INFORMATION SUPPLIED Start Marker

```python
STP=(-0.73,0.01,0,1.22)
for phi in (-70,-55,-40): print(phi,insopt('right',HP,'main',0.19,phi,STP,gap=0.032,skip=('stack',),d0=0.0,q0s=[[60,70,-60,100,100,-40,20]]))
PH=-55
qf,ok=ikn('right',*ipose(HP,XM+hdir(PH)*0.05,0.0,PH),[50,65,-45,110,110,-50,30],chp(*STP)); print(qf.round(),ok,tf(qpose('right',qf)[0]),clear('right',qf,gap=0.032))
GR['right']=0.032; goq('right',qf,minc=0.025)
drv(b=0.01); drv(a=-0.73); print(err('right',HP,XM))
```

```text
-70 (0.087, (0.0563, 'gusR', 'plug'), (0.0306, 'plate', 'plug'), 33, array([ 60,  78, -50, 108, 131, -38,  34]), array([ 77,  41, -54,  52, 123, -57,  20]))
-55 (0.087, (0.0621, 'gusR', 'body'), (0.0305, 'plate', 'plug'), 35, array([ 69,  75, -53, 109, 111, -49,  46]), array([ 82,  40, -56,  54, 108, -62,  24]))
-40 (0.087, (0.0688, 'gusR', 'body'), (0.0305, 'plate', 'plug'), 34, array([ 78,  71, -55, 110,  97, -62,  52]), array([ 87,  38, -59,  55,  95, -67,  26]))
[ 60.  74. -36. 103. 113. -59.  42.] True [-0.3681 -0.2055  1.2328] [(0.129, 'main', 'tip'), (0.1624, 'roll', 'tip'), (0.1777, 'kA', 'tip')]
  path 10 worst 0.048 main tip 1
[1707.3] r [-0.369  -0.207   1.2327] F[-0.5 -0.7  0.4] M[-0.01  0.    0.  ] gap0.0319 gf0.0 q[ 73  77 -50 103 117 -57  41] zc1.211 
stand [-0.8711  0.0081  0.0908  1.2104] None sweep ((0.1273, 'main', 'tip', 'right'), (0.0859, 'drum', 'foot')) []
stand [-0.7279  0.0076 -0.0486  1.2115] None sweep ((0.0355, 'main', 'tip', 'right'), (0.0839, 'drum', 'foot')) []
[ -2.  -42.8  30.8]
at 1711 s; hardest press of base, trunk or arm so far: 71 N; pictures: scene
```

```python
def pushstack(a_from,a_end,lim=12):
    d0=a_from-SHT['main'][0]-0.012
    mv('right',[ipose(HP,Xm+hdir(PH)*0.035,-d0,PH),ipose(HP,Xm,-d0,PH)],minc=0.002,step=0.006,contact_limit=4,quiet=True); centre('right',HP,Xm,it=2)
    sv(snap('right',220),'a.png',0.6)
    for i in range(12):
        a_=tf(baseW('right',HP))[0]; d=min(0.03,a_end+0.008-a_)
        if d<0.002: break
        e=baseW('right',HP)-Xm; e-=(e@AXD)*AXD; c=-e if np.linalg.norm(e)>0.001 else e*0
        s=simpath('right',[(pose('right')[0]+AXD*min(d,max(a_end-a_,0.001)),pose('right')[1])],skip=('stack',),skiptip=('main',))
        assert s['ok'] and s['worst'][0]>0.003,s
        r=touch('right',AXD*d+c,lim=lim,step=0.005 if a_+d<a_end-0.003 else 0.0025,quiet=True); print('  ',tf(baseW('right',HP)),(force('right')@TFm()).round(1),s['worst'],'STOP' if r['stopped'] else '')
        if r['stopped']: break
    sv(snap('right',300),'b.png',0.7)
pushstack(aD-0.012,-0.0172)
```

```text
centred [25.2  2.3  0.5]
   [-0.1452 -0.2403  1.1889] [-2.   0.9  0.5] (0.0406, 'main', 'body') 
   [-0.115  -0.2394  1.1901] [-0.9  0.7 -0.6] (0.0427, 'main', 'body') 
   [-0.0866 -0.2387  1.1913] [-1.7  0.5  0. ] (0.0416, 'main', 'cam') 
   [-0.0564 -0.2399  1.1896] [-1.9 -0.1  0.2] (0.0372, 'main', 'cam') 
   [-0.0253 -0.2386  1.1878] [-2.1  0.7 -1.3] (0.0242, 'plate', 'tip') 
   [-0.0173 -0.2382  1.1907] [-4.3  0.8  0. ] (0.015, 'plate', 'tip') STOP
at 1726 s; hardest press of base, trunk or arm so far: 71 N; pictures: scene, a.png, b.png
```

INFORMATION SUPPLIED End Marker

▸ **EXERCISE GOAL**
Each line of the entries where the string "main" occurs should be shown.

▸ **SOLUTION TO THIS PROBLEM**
for phi in (-70,-55,-40): print(phi,insopt('right',HP,'main',0.19,phi,STP,gap=0.032,skip=('stack',),d0=0.0,q0s=[[60,70,-60,100,100,-40,20]]))
[ 60.  74. -36. 103. 113. -59.  42.] True [-0.3681 -0.2055  1.2328] [(0.129, 'main', 'tip'), (0.1624, 'roll', 'tip'), (0.1777, 'kA', 'tip')]
  path 10 worst 0.048 main tip 1
stand [-0.8711  0.0081  0.0908  1.2104] None sweep ((0.1273, 'main', 'tip', 'right'), (0.0859, 'drum', 'foot')) []
stand [-0.7279  0.0076 -0.0486  1.2115] None sweep ((0.0355, 'main', 'tip', 'right'), (0.0839, 'drum', 'foot')) []
    d0=a_from-SHT['main'][0]-0.012
        s=simpath('right',[(pose('right')[0]+AXD*min(d,max(a_end-a_,0.001)),pose('right')[1])],skip=('stack',),skiptip=('main',))
   [-0.1452 -0.2403  1.1889] [-2.   0.9  0.5] (0.0406, 'main', 'body') 
   [-0.115  -0.2394  1.1901] [-0.9  0.7 -0.6] (0.0427, 'main', 'body') 
   [-0.0866 -0.2387  1.1913] [-1.7  0.5  0. ] (0.0416, 'main', 'cam') 
   [-0.0564 -0.2399  1.1896] [-1.9 -0.1  0.2] (0.0372, 'main', 'cam') 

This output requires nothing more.